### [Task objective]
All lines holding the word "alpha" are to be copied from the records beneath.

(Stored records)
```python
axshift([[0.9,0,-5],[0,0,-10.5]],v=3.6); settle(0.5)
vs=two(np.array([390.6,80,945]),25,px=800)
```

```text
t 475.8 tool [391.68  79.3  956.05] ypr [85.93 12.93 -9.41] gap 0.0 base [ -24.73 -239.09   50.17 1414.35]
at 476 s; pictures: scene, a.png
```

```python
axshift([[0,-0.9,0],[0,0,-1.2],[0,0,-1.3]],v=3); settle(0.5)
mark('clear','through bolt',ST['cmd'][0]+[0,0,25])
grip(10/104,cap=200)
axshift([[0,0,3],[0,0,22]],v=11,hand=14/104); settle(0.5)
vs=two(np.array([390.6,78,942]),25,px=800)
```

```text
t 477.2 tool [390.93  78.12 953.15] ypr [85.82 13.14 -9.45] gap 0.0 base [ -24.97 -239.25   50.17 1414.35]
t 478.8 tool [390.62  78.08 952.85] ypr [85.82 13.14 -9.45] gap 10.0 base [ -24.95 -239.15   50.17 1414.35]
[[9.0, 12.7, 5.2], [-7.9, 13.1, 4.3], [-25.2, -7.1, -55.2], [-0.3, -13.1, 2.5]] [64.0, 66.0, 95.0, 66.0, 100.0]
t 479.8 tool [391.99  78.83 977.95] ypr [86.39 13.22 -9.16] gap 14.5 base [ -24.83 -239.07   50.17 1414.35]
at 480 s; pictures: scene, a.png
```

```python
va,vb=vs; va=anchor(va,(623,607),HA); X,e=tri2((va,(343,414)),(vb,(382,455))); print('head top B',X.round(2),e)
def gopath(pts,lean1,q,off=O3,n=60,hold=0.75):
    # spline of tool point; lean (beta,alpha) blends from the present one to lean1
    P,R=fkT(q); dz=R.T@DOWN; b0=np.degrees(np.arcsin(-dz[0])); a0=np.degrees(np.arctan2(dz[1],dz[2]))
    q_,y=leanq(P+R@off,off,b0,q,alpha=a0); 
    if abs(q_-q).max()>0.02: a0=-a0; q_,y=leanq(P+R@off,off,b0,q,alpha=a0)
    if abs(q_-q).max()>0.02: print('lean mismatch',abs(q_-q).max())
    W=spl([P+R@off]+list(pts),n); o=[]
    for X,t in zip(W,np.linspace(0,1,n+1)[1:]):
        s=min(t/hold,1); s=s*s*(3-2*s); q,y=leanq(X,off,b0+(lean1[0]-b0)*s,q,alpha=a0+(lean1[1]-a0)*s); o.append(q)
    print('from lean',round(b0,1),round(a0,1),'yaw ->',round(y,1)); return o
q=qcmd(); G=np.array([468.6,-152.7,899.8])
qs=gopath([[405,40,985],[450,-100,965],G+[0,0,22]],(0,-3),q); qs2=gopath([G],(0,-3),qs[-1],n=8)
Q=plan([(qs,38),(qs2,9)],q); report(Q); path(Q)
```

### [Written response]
    # spline of tool point; lean (beta,alpha) blends from the present one to lean1
    q_,y=leanq(P+R@off,off,b0,q,alpha=a0); 
    if abs(q_-q).max()>0.02: a0=-a0; q_,y=leanq(P+R@off,off,b0,q,alpha=a0)
        s=min(t/hold,1); s=s*s*(3-2*s); q,y=leanq(X,off,b0+(lean1[0]-b0)*s,q,alpha=a0+(lean1[1]-a0)*s); o.append(q)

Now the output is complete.